The Bull Test Station is important to help cattle farmers to understand the genetic strength of a bull and to increase production. “You can’t look at a bull and tell what the performance would be in his offspring,” he said.
The Bull Test Station is located at the Ted Kendall III Agricultural Complex off Seven Springs Road near Raymond.
“One of the things that I’m so proud of is that the agricultural complex bears his name,” Dr. Muse said. “I don’t know of a person any more respected throughout this state and this region than Ted Kendall III.”
Kendall, however, argued against it. “I’m a little embarrassed every time I come down the road and I see my name there. That is not what we built it for, to put my name on,” he said.
The two also worked together to merge Utica Junior College and Hinds Junior College in the early 1980s, a delicate task that called for a lot of tact.

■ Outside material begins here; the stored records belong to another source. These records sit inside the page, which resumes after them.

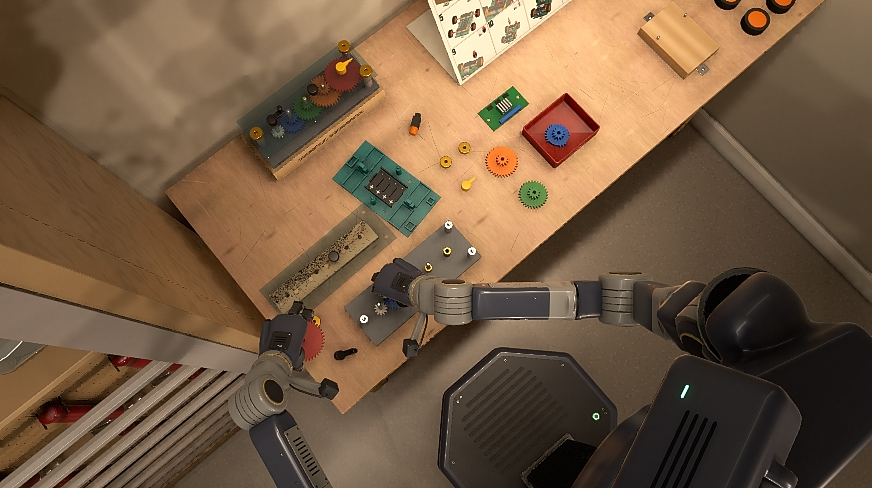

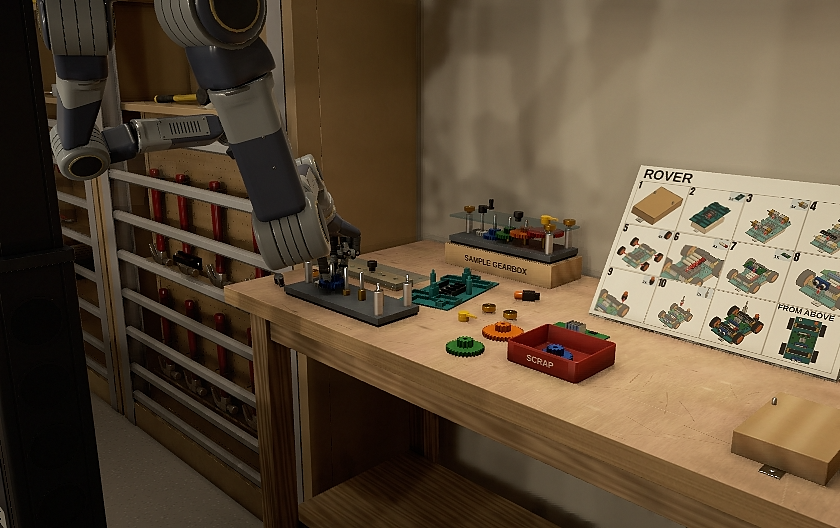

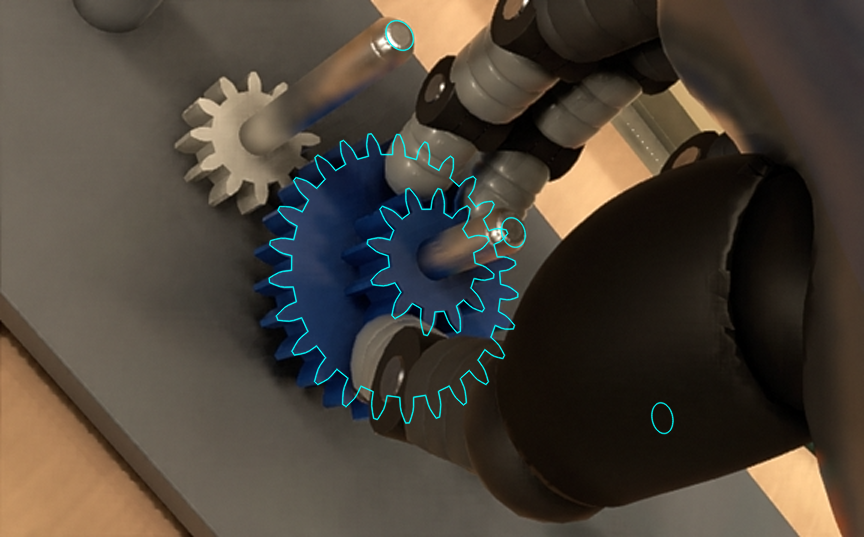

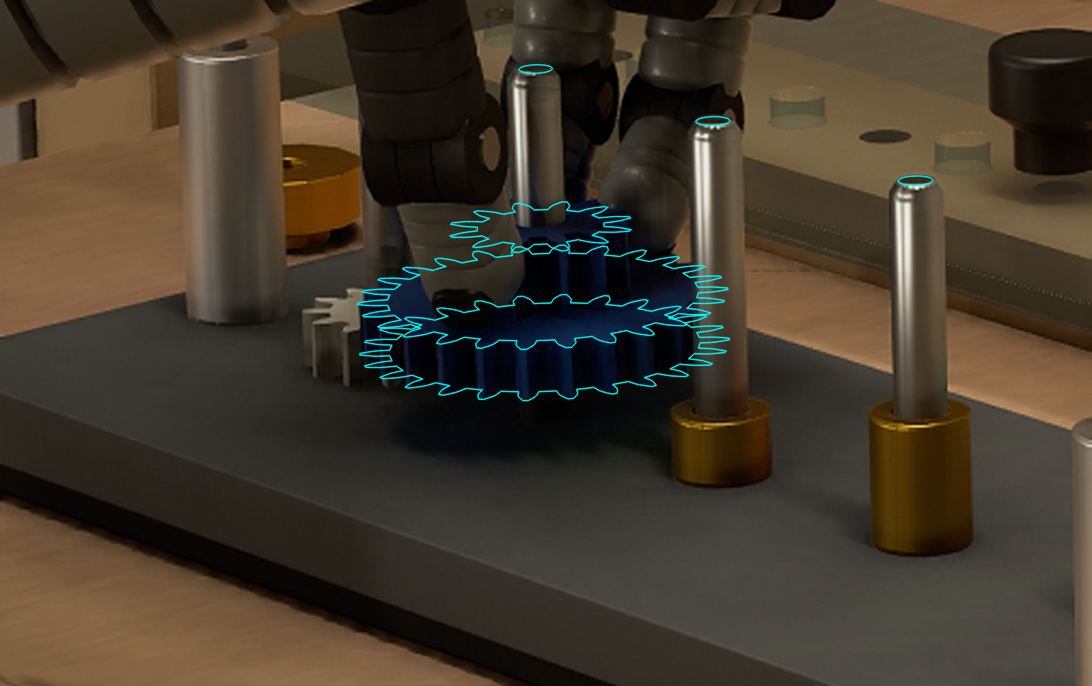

“While it was a tough thing on everybody, the people trusted him, they had confidence in him. Luckily through that, I was able to get some trust and confidence but his integrity was so important in that process,” Dr. Muse said.

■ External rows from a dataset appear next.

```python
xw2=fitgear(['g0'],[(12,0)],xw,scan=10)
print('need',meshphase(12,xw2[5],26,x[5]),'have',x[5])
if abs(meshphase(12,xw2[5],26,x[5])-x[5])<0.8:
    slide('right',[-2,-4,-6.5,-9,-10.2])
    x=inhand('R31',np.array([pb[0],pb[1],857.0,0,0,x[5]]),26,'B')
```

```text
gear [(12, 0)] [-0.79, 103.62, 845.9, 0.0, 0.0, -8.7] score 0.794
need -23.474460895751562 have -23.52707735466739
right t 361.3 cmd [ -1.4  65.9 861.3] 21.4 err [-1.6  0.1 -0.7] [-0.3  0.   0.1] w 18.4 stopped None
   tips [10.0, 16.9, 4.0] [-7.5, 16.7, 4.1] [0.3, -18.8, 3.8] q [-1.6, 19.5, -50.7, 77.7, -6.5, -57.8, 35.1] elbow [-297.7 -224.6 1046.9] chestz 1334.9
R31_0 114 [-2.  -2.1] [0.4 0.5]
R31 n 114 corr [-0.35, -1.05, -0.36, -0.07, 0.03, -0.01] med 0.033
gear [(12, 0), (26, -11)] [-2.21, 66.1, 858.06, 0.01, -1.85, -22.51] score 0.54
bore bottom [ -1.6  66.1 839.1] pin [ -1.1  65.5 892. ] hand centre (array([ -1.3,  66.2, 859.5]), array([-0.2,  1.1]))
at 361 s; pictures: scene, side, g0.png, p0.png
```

When the John Bell Williams Airport needed more land to extend its runways to accommodate modern aircraft, Kendall had the company Gaddis-McLaurin sell the land to the college but then turned around and put most of the money back into the Gaddis-McLaurin Scholarship. He also established the F.M. Greaves Scholarship in memory of his grandfather and had a hand in acquiring scholarships from Merchant & Planters and Trustmark banks.
Kendall was also there when the Foundation was first established in 1978, right after Dr. Muse became president, and then became an active board member. The Foundation is the path community members can use to make donations of money and resources to the college, and it, in turns, provides money for scholarships that directly impact students as well as resources for faculty development at the college.

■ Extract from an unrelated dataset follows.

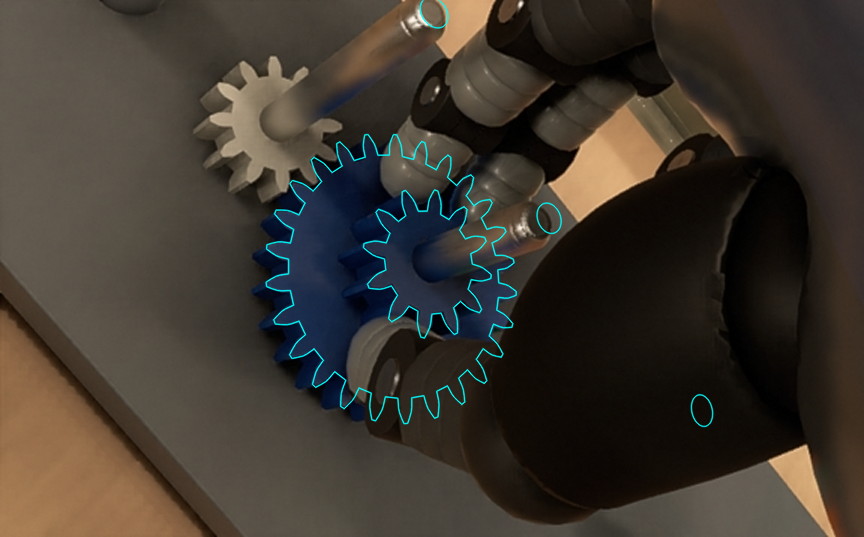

“The Foundation is so important,” Kendall said. “It can do things to help students that can’t be done without the Foundation. It also makes it a lot easier to get support from the community to help Hinds.”
The family legacy of service has continued with both his sons Tom and Ted IV (1979), who have served terms on the Foundation board and continue to support the college and the community of Raymond. Ted IV also attended Hinds and played on the basketball team. Last summer, current President Dr. Stephen Vacik learned one of the people he needed to meet as soon as possible was Ted Kendall.
“When I arrived at Hinds, one of the first questions asked of me was whether I had met Mr. Kendall and that if I hadn’t, he should be first on my list to visit. He was – I did – and I was not disappointed. It was clear from my first conversation that Mr. Kendall cares deeply about Hinds, farming and people. That makes him pretty special in my book,” Dr. Vacik said.